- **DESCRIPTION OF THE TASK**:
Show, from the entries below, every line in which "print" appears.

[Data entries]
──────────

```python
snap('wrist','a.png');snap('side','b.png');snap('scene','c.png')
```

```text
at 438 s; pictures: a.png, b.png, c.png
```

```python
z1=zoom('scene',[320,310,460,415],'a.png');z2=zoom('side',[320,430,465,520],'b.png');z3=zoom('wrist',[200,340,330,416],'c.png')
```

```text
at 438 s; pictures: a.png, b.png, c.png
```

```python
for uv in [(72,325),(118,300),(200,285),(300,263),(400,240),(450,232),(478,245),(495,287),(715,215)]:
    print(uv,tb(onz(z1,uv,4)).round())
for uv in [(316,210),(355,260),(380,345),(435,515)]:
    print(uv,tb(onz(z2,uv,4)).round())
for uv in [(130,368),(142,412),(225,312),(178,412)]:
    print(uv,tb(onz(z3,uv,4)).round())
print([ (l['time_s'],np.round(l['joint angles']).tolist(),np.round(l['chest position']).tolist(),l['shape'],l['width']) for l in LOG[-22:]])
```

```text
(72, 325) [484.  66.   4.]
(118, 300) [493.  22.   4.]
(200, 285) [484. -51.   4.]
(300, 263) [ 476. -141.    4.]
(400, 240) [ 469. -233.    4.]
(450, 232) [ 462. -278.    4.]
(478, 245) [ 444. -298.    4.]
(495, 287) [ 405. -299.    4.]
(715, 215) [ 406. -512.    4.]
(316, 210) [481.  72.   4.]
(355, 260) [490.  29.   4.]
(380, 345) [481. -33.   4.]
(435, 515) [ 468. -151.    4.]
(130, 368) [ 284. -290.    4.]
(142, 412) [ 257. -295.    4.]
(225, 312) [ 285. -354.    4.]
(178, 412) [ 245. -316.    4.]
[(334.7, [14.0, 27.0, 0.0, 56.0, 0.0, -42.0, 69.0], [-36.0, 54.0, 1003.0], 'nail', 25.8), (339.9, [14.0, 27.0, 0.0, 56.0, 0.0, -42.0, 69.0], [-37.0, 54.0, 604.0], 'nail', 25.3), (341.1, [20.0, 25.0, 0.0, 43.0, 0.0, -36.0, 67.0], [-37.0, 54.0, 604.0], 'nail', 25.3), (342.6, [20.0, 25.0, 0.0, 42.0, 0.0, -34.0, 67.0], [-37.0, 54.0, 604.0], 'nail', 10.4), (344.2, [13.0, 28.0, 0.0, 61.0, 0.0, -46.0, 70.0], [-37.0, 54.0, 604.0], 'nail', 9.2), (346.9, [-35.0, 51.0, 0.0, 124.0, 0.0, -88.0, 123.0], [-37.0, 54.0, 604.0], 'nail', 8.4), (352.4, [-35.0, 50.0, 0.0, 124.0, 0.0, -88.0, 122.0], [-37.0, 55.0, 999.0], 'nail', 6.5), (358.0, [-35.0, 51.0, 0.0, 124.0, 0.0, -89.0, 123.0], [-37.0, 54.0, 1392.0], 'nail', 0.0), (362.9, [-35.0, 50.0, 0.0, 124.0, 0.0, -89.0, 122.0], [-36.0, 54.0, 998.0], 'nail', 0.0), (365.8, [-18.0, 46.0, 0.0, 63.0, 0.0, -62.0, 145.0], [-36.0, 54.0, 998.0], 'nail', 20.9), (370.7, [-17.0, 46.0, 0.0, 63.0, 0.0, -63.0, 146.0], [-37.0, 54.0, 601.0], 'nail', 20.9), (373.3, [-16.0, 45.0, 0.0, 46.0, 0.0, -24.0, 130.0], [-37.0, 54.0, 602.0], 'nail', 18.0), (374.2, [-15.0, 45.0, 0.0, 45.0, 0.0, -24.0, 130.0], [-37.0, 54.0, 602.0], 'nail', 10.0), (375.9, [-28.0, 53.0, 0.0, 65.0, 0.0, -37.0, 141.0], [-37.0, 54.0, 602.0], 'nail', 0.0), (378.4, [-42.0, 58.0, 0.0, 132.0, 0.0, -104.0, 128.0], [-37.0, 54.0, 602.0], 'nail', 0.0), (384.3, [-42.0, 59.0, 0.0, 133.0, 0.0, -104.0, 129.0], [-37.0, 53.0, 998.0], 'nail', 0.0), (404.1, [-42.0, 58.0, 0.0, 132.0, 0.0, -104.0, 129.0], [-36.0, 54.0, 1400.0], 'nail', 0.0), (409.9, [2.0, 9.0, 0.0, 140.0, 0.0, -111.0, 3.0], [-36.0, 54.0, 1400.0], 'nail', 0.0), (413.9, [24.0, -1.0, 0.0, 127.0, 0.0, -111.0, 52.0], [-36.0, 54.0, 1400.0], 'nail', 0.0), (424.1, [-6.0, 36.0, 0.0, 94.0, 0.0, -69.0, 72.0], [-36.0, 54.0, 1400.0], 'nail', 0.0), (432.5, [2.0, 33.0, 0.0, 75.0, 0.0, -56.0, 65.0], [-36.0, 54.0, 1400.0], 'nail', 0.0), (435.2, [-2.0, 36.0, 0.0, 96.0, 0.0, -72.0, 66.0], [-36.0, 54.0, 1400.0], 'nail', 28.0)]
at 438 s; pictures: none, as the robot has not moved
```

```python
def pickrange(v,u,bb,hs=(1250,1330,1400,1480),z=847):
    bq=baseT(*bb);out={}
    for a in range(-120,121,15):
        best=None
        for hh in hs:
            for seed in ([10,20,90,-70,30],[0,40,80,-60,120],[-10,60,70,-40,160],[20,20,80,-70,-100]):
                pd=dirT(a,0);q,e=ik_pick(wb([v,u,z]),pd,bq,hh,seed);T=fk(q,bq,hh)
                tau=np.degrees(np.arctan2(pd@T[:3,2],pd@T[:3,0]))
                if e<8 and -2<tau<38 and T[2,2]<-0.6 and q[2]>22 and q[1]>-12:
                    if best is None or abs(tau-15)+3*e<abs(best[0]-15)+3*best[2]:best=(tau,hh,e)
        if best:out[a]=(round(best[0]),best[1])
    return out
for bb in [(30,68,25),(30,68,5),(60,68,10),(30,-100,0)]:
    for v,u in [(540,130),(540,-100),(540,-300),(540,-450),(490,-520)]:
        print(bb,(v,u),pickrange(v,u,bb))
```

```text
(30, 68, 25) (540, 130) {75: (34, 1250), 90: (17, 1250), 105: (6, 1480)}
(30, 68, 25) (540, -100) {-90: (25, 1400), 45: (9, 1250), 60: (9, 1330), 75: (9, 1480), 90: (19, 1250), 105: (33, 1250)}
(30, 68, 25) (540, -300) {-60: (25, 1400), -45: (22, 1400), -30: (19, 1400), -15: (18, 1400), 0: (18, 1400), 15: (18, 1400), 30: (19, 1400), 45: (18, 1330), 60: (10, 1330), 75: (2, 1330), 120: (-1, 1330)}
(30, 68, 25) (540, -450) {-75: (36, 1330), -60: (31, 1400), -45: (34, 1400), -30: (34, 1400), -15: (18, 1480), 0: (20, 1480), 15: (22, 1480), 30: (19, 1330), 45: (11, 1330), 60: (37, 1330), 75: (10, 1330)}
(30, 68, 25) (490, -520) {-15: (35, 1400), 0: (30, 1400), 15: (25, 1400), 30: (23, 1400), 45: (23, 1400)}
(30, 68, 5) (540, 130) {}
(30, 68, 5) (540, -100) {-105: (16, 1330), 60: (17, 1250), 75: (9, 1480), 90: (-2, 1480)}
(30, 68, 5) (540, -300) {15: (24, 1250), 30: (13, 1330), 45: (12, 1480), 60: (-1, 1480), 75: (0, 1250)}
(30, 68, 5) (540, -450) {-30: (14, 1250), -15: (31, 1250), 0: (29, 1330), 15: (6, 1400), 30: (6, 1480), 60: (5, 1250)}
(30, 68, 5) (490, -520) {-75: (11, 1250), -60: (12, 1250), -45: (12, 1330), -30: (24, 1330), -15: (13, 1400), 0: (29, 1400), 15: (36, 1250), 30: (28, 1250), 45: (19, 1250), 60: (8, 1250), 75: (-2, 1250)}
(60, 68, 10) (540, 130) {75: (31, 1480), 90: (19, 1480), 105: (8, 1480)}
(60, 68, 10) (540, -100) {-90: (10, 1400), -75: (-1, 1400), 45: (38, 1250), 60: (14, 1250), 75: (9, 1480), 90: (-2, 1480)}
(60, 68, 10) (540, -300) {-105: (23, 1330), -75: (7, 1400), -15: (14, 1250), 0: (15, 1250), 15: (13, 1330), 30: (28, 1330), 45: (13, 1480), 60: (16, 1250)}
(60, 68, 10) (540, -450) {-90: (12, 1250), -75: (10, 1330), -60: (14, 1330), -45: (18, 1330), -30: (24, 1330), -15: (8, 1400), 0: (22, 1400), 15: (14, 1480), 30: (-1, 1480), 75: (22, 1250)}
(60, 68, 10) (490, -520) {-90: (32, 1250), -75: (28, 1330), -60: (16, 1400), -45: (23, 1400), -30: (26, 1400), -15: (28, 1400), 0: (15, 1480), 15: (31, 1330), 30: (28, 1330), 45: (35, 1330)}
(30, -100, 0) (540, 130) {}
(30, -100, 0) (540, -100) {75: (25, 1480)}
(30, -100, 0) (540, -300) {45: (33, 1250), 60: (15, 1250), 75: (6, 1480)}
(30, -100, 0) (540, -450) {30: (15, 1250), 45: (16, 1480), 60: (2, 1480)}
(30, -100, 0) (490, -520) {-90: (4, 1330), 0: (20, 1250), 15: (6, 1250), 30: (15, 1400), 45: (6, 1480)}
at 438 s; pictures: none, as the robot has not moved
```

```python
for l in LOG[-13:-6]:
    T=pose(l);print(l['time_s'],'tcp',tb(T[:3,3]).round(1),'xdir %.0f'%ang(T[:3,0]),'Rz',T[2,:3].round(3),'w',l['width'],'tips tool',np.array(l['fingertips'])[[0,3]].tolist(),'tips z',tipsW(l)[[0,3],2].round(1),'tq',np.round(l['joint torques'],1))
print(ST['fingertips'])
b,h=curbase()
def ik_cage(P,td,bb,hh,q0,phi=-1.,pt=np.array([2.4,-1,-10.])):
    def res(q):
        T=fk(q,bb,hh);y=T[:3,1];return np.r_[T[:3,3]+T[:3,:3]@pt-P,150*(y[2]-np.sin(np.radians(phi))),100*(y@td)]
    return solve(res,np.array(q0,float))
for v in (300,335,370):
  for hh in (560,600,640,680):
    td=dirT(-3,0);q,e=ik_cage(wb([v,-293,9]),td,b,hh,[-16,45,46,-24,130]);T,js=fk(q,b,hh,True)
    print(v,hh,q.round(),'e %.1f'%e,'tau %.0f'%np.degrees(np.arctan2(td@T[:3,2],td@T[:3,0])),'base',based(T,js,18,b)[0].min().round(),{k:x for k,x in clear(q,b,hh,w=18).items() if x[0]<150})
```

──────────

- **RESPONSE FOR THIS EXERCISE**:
    print(uv,tb(onz(z1,uv,4)).round())
    print(uv,tb(onz(z2,uv,4)).round())
    print(uv,tb(onz(z3,uv,4)).round())
print([ (l['time_s'],np.round(l['joint angles']).tolist(),np.round(l['chest position']).tolist(),l['shape'],l['width']) for l in LOG[-22:]])
        print(bb,(v,u),pickrange(v,u,bb))
    T=pose(l);print(l['time_s'],'tcp',tb(T[:3,3]).round(1),'xdir %.0f'%ang(T[:3,0]),'Rz',T[2,:3].round(3),'w',l['width'],'tips tool',np.array(l['fingertips'])[[0,3]].tolist(),'tips z',tipsW(l)[[0,3],2].round(1),'tq',np.round(l['joint torques'],1))
print(ST['fingertips'])
    print(v,hh,q.round(),'e %.1f'%e,'tau %.0f'%np.degrees(np.arctan2(td@T[:3,2],td@T[:3,0])),'base',based(T,js,18,b)[0].min().round(),{k:x for k,x in clear(q,b,hh,w=18).items() if x[0]<150})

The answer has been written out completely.